Basic Tips for Shakes
- Iced is usually better. Iced fruit or fresh fruit (including berries, cherries, pineapple) with ice cubes. For example- peel, lightly press, and freeze ripe bananas in a Zip bag. They are ready to use, frozen, and you decide how much. Easy organic options are readily available in frozen bags.
- The Bullet is a great one serving size blender for making protein shakes. Exercise portion control; you don’t need 3 cups of fruit.
- Yogurt- buy the best you can find--organic, low fat, low sugar, plain, and try goat yogurt or kefir (these contains beneficial yeast and bacteria). Yogurt is a “treat” add this occasionally or sparingly. The freshest yogurts have stronger bacterial cultures (this is good). Check the expiration date.
- You will need liquids. Good organic, low fat milk; rice milk; almond milk; an organic juice; or green tea. Remember water is good, too. Try half juice/liquid and half water.
- Beware of protein shakes at specialty shops. Ask calorie count, check the portion recommendation, and look for hidden ingredients.
- Use organic fruit whenever possible.
- Experiment. Buy seasonal produce.
- Regular cooked oatmeal (not instant) that is cooled. Be prepared to add extra fluids.

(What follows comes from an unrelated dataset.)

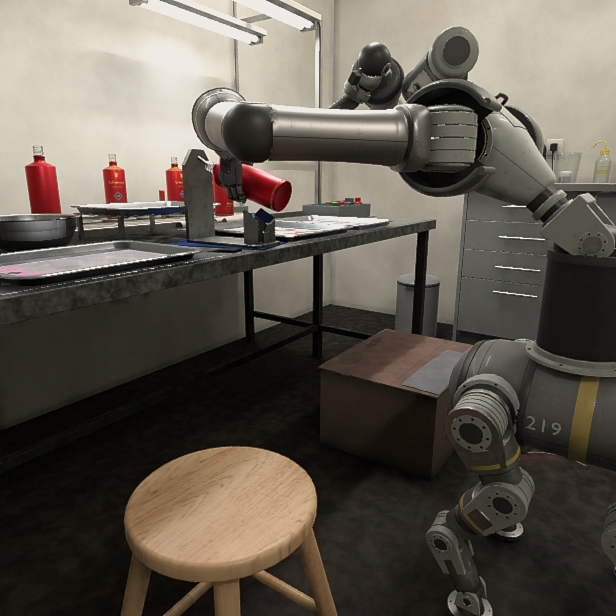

- Other Add-Ins: Flaxseeds UNLESS you are insulin resistant. Try almond slivers or slices. Walnuts, too. Add your Omega oil, Vitamin D, etc. Organic ground dark chocolate flakes. Green tea for energy. AgelessXtra for increased energy/moods/memory. Thai-Go for antioxidants/healing. Biogenesis super green powders for energy/acid/alkaline balance/stabilization of blood sugar levels.
- Any meal that includes fiber is a health bonus.

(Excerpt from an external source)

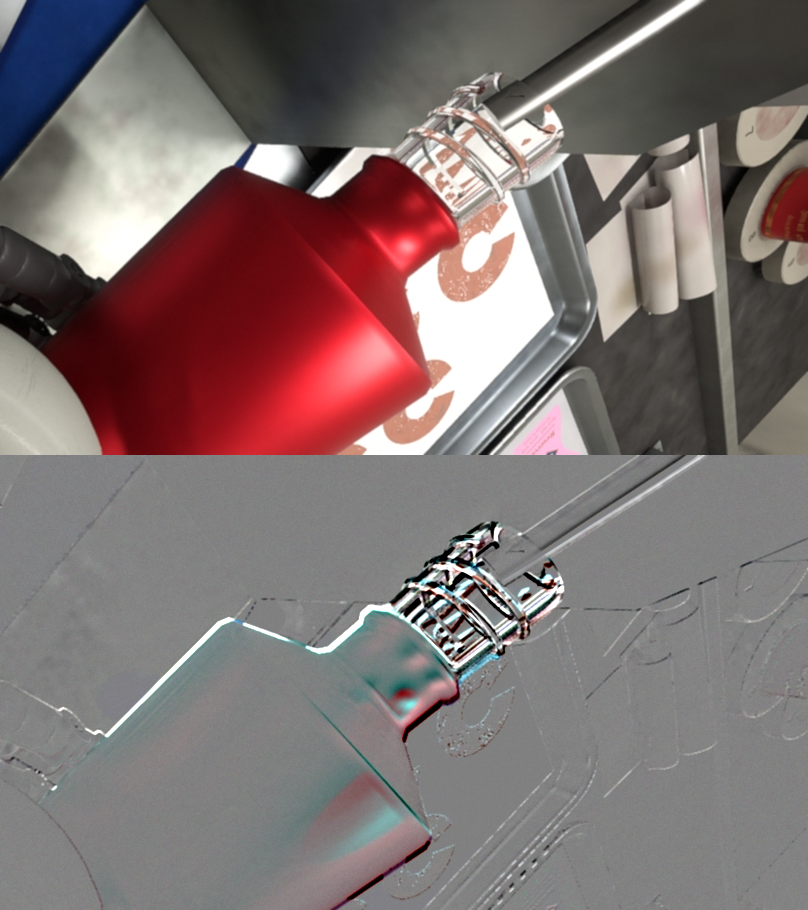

- Proteins we like are whey, rice and pea isolate. Choose a neutral flavor of powder and add fresh products to taste.
Base Recipes
The Berry
Organic pure juice (pomegranate or other), protein power, frozen mixed berries and green tea.
The Tropical
Organic juice (or unfiltered apple juice), pineapple, half banana, frozen mango slices. Add protein source.
The Treat
Yogurt, organic chocolate syrup/ or ground dark chocolate flakes and fresh organic peanut butter or raw almond butter. Can add ½ banana if you like. Add half of protein powder to adjust for nut protein.
The Old-Fashioned
Oatmeal (cooked & slightly cooled). Add milk, 1/2 banana, dash of cinnamon, and organic maple syrup to taste if needed. Add protein powder. You should try this warm. Yummy!
The Summerfest
Fresh organic gazpacho from last night’s dinner, 1 tsp Olive oil with protein powder.
The Ugly
Pineapple-orange juice, water, organic strawberries, and clean baby spinach.